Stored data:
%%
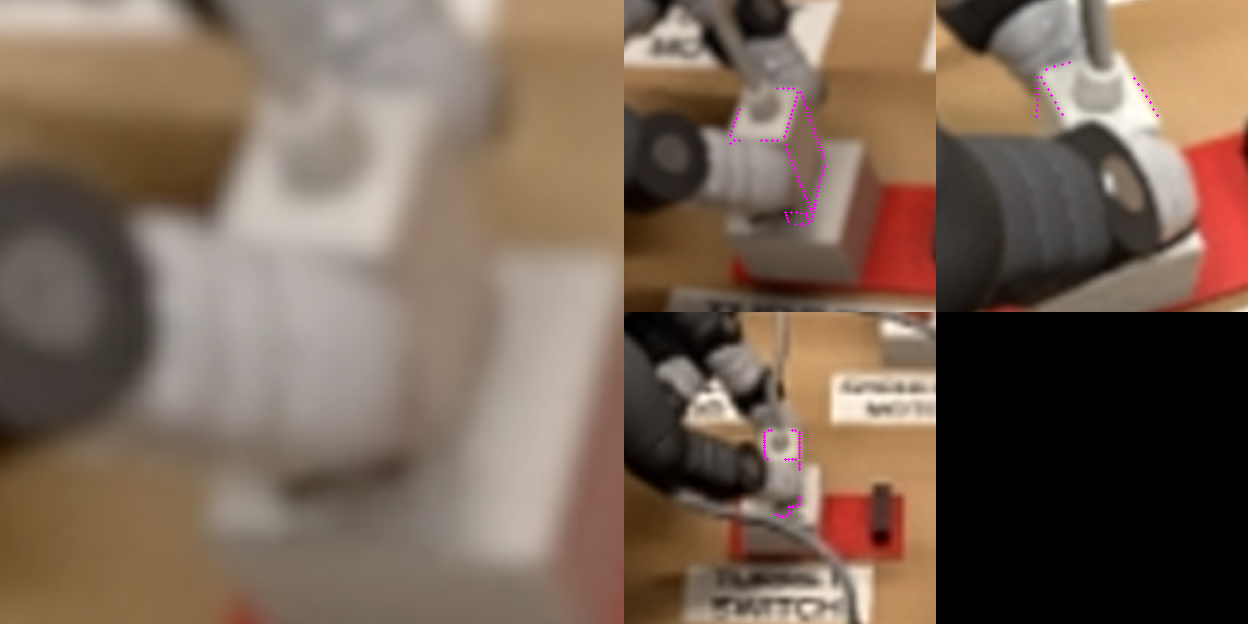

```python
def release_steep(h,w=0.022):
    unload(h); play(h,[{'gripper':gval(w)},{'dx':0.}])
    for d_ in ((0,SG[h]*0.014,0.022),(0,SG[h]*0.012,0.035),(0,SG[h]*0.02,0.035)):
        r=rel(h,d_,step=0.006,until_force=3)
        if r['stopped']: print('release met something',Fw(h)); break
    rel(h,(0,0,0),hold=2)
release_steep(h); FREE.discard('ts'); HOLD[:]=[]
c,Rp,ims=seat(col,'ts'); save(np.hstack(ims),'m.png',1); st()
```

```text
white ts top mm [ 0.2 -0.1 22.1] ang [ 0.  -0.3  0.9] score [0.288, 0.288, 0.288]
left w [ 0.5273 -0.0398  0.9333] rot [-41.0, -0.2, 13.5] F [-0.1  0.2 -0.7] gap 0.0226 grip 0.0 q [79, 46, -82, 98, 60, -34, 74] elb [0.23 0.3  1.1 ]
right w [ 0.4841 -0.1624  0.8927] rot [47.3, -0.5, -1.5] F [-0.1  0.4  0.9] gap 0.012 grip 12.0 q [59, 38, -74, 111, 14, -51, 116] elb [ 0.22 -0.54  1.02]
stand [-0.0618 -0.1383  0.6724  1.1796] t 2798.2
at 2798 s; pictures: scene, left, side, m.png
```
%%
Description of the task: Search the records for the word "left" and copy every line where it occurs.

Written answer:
left w [ 0.5273 -0.0398  0.9333] rot [-41.0, -0.2, 13.5] F [-0.1  0.2 -0.7] gap 0.0226 grip 0.0 q [79, 46, -82, 98, 60, -34, 74] elb [0.23 0.3  1.1 ]
at 2798 s; pictures: scene, left, side, m.png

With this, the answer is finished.